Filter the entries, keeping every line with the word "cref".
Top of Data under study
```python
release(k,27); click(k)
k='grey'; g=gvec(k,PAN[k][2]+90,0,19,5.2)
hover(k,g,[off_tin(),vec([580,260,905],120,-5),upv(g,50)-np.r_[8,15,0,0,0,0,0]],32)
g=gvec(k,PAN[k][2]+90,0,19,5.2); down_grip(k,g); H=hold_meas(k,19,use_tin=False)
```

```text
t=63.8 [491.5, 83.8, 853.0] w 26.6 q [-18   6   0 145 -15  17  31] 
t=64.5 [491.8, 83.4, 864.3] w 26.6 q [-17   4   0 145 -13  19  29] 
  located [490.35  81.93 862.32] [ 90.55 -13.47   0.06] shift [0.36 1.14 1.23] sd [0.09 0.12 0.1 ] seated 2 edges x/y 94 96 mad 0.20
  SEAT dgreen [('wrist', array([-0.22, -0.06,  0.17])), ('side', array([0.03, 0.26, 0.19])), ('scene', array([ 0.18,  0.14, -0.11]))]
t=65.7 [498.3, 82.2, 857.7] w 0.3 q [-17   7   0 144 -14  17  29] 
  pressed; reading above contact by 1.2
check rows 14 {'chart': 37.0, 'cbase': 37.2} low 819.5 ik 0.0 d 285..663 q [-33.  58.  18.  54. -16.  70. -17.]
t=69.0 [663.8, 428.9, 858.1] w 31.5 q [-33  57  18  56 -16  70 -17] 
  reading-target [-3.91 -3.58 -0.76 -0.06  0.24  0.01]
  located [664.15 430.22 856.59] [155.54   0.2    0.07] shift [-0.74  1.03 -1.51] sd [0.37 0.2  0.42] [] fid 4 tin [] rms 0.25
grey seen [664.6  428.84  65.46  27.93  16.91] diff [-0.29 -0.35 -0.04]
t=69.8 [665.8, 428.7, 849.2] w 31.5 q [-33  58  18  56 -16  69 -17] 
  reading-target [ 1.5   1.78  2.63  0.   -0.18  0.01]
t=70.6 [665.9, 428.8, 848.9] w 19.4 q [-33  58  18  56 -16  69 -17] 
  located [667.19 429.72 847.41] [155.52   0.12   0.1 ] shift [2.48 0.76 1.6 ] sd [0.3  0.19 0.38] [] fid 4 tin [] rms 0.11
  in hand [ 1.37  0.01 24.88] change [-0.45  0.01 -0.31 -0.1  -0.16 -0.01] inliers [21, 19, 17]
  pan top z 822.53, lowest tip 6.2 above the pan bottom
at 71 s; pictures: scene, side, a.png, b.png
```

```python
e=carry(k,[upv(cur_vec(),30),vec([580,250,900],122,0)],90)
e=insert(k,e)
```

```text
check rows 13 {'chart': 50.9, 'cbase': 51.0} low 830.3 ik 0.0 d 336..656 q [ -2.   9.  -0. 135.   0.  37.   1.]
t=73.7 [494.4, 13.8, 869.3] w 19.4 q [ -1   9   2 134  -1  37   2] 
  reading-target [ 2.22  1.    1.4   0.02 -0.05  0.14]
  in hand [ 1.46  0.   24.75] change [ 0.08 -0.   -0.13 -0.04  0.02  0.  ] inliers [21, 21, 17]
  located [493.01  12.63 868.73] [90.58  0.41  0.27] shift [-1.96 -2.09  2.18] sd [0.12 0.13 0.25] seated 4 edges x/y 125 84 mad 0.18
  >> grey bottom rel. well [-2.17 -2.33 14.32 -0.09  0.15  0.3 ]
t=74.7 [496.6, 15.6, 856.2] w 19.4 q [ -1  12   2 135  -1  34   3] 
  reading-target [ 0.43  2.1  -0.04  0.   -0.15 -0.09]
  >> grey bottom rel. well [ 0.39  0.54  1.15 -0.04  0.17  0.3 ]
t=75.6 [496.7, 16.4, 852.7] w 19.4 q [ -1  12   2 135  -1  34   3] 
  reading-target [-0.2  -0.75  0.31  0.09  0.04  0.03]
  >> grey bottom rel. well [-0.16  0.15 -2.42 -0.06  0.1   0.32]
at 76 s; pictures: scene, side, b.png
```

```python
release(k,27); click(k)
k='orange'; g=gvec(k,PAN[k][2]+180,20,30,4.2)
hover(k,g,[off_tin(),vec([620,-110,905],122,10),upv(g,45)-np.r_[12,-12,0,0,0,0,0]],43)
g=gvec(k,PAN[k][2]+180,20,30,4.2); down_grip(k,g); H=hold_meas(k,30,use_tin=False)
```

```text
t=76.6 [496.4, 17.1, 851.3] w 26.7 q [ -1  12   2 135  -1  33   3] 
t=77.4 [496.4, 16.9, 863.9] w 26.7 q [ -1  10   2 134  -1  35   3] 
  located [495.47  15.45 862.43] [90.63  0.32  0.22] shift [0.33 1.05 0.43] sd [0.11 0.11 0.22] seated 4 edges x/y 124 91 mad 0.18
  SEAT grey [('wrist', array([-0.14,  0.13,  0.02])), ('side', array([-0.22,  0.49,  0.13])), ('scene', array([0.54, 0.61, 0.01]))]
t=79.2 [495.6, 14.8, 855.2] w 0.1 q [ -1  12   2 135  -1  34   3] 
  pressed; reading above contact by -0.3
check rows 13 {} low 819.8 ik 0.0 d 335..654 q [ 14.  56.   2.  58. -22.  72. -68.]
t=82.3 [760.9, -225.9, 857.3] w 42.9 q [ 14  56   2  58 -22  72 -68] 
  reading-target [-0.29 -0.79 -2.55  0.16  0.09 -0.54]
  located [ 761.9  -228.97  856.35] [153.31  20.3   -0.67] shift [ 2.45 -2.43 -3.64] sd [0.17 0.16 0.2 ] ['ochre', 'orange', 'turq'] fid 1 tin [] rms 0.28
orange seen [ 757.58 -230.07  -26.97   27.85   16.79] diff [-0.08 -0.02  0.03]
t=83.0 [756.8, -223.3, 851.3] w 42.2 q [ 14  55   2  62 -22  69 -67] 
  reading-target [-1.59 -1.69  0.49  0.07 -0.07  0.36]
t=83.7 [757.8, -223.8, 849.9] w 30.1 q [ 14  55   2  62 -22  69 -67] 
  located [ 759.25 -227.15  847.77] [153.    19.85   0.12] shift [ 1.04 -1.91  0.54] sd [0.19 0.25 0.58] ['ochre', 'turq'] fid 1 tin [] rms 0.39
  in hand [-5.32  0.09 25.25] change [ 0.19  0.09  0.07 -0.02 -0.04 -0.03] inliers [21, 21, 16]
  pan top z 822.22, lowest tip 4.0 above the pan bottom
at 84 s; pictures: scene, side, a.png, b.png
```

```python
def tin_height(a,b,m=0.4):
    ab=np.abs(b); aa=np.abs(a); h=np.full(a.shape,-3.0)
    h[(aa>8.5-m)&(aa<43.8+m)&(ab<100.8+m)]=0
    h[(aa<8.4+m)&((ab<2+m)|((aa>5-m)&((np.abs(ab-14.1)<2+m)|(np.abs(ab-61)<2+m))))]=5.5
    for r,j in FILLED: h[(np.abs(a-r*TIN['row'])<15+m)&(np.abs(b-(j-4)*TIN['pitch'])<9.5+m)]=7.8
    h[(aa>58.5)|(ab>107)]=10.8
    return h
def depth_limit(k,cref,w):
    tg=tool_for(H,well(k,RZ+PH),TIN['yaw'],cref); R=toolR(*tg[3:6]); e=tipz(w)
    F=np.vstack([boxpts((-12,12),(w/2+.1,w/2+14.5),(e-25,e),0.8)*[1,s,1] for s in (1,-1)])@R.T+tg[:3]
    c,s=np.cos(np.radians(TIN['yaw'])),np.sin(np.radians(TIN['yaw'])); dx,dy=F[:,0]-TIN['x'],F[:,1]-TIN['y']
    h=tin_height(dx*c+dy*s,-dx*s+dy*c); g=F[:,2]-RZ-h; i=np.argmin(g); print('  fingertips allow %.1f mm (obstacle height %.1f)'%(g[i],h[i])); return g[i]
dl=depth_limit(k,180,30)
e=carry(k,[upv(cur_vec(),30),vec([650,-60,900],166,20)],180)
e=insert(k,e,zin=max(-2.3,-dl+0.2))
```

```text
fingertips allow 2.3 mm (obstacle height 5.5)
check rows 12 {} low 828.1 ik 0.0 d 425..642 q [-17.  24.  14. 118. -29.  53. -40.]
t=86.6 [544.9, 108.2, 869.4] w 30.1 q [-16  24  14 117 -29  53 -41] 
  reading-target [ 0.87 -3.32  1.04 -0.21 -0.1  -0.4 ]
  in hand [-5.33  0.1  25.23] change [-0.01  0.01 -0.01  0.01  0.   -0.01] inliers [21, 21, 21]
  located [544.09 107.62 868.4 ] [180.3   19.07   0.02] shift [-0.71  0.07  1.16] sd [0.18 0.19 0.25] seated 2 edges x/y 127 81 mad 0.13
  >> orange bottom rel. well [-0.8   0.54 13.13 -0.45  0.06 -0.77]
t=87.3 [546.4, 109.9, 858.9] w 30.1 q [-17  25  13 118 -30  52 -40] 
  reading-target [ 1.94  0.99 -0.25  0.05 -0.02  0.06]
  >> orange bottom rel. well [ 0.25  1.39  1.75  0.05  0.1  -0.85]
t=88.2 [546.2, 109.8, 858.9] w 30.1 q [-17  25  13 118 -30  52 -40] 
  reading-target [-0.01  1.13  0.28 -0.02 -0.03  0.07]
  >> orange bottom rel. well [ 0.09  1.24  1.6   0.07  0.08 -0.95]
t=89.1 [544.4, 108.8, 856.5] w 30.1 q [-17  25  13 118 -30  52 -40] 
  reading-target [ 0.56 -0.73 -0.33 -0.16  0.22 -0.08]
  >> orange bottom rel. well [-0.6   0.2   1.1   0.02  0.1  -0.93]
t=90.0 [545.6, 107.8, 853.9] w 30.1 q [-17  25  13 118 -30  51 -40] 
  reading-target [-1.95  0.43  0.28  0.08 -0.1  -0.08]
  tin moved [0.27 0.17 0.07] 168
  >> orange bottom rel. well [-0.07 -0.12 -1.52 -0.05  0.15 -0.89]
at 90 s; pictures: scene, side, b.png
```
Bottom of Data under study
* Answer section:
def depth_limit(k,cref,w):
    tg=tool_for(H,well(k,RZ+PH),TIN['yaw'],cref); R=toolR(*tg[3:6]); e=tipz(w)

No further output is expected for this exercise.